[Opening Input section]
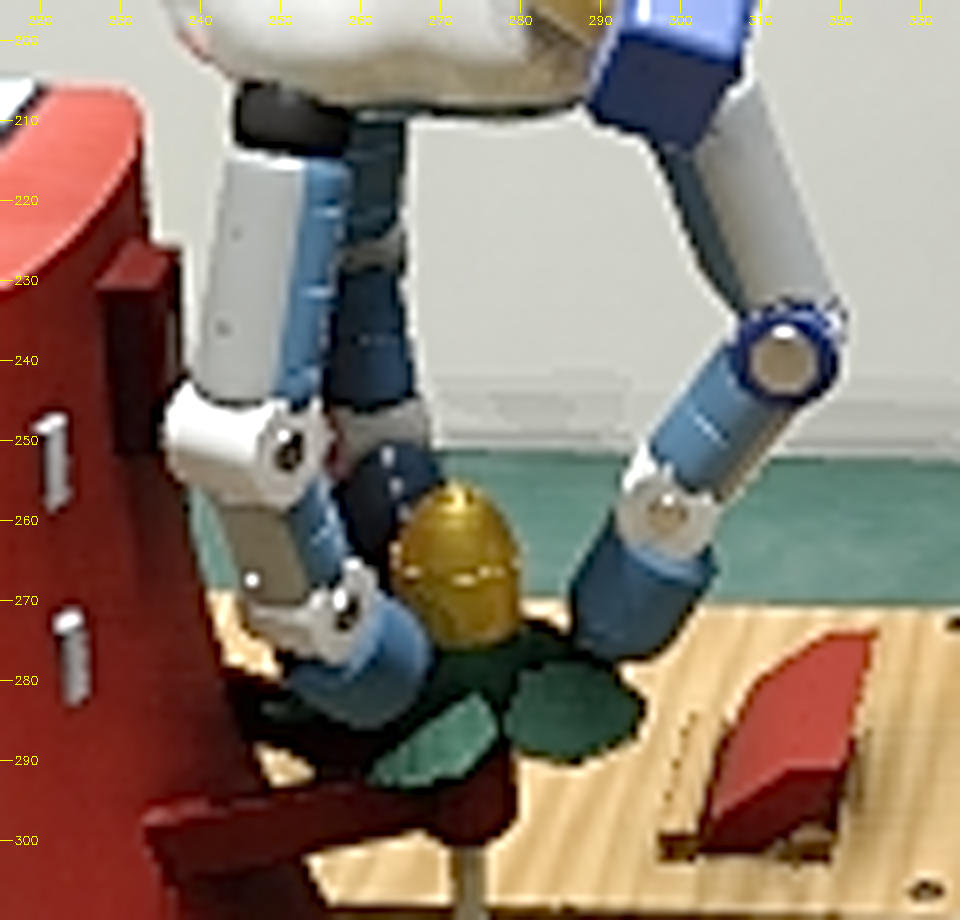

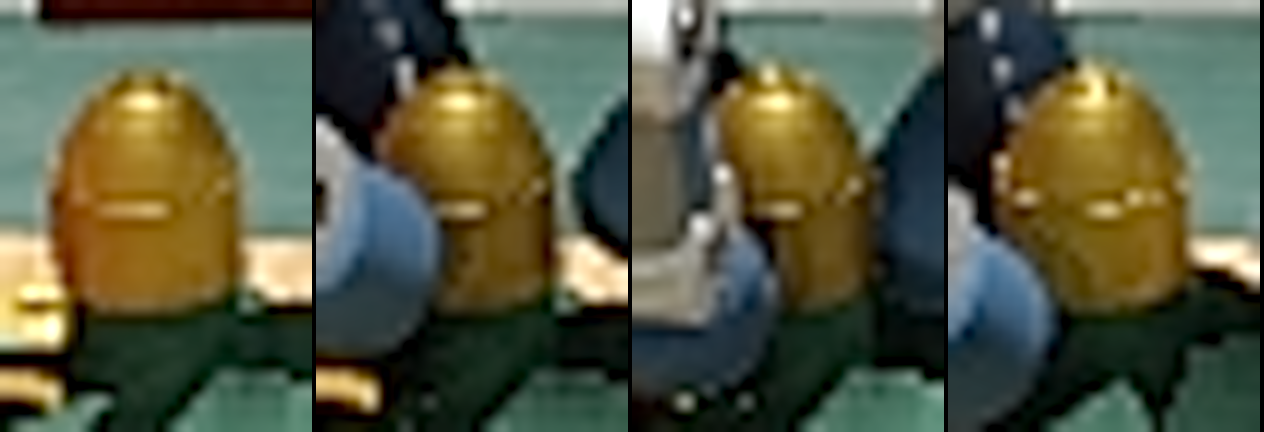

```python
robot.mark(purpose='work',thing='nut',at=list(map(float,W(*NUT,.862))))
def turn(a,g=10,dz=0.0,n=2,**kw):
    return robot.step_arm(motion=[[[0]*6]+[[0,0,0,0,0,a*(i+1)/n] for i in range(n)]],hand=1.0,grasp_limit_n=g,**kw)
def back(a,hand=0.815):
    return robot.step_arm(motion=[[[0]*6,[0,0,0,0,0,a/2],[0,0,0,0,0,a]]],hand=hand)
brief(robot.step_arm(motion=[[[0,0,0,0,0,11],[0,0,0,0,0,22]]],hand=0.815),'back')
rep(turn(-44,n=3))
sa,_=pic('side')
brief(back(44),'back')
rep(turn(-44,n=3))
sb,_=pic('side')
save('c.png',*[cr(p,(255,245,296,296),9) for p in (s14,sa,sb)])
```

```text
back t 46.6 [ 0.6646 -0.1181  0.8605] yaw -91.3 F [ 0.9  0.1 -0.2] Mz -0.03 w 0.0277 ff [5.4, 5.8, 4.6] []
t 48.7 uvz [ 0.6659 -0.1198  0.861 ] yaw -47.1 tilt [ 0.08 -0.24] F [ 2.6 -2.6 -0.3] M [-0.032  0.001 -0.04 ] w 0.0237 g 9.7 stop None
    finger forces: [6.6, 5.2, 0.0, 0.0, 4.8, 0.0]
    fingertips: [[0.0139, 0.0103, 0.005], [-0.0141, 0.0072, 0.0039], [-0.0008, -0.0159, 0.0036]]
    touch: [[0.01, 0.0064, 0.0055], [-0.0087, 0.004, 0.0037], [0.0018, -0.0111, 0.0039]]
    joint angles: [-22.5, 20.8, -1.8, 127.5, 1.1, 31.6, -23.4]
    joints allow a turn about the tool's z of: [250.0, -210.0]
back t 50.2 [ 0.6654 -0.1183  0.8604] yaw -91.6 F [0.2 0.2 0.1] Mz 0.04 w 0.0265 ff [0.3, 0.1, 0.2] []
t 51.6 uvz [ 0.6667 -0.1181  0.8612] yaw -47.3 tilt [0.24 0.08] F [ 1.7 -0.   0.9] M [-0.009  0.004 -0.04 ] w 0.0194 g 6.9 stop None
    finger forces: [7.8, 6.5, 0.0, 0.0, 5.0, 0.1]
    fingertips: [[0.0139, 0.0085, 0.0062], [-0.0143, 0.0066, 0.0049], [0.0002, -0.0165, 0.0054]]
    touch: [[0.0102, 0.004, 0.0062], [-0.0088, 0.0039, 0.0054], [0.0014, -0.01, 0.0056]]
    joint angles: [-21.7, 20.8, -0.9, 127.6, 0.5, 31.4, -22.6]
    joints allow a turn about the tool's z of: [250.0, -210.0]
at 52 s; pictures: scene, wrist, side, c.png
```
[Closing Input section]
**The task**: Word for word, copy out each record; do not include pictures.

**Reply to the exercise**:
```python
robot.mark(purpose='work',thing='nut',at=list(map(float,W(*NUT,.862))))
def turn(a,g=10,dz=0.0,n=2,**kw):
    return robot.step_arm(motion=[[[0]*6]+[[0,0,0,0,0,a*(i+1)/n] for i in range(n)]],hand=1.0,grasp_limit_n=g,**kw)
def back(a,hand=0.815):
    return robot.step_arm(motion=[[[0]*6,[0,0,0,0,0,a/2],[0,0,0,0,0,a]]],hand=hand)
brief(robot.step_arm(motion=[[[0,0,0,0,0,11],[0,0,0,0,0,22]]],hand=0.815),'back')
rep(turn(-44,n=3))
sa,_=pic('side')
brief(back(44),'back')
rep(turn(-44,n=3))
sb,_=pic('side')
save('c.png',*[cr(p,(255,245,296,296),9) for p in (s14,sa,sb)])
```

```text
back t 46.6 [ 0.6646 -0.1181  0.8605] yaw -91.3 F [ 0.9  0.1 -0.2] Mz -0.03 w 0.0277 ff [5.4, 5.8, 4.6] []
t 48.7 uvz [ 0.6659 -0.1198  0.861 ] yaw -47.1 tilt [ 0.08 -0.24] F [ 2.6 -2.6 -0.3] M [-0.032  0.001 -0.04 ] w 0.0237 g 9.7 stop None
    finger forces: [6.6, 5.2, 0.0, 0.0, 4.8, 0.0]
    fingertips: [[0.0139, 0.0103, 0.005], [-0.0141, 0.0072, 0.0039], [-0.0008, -0.0159, 0.0036]]
    touch: [[0.01, 0.0064, 0.0055], [-0.0087, 0.004, 0.0037], [0.0018, -0.0111, 0.0039]]
    joint angles: [-22.5, 20.8, -1.8, 127.5, 1.1, 31.6, -23.4]
    joints allow a turn about the tool's z of: [250.0, -210.0]
back t 50.2 [ 0.6654 -0.1183  0.8604] yaw -91.6 F [0.2 0.2 0.1] Mz 0.04 w 0.0265 ff [0.3, 0.1, 0.2] []
t 51.6 uvz [ 0.6667 -0.1181  0.8612] yaw -47.3 tilt [0.24 0.08] F [ 1.7 -0.   0.9] M [-0.009  0.004 -0.04 ] w 0.0194 g 6.9 stop None
    finger forces: [7.8, 6.5, 0.0, 0.0, 5.0, 0.1]
    fingertips: [[0.0139, 0.0085, 0.0062], [-0.0143, 0.0066, 0.0049], [0.0002, -0.0165, 0.0054]]
    touch: [[0.0102, 0.004, 0.0062], [-0.0088, 0.0039, 0.0054], [0.0014, -0.01, 0.0056]]
    joint angles: [-21.7, 20.8, -0.9, 127.6, 0.5, 31.4, -22.6]
    joints allow a turn about the tool's z of: [250.0, -210.0]
at 52 s; pictures: scene, wrist, side, c.png
```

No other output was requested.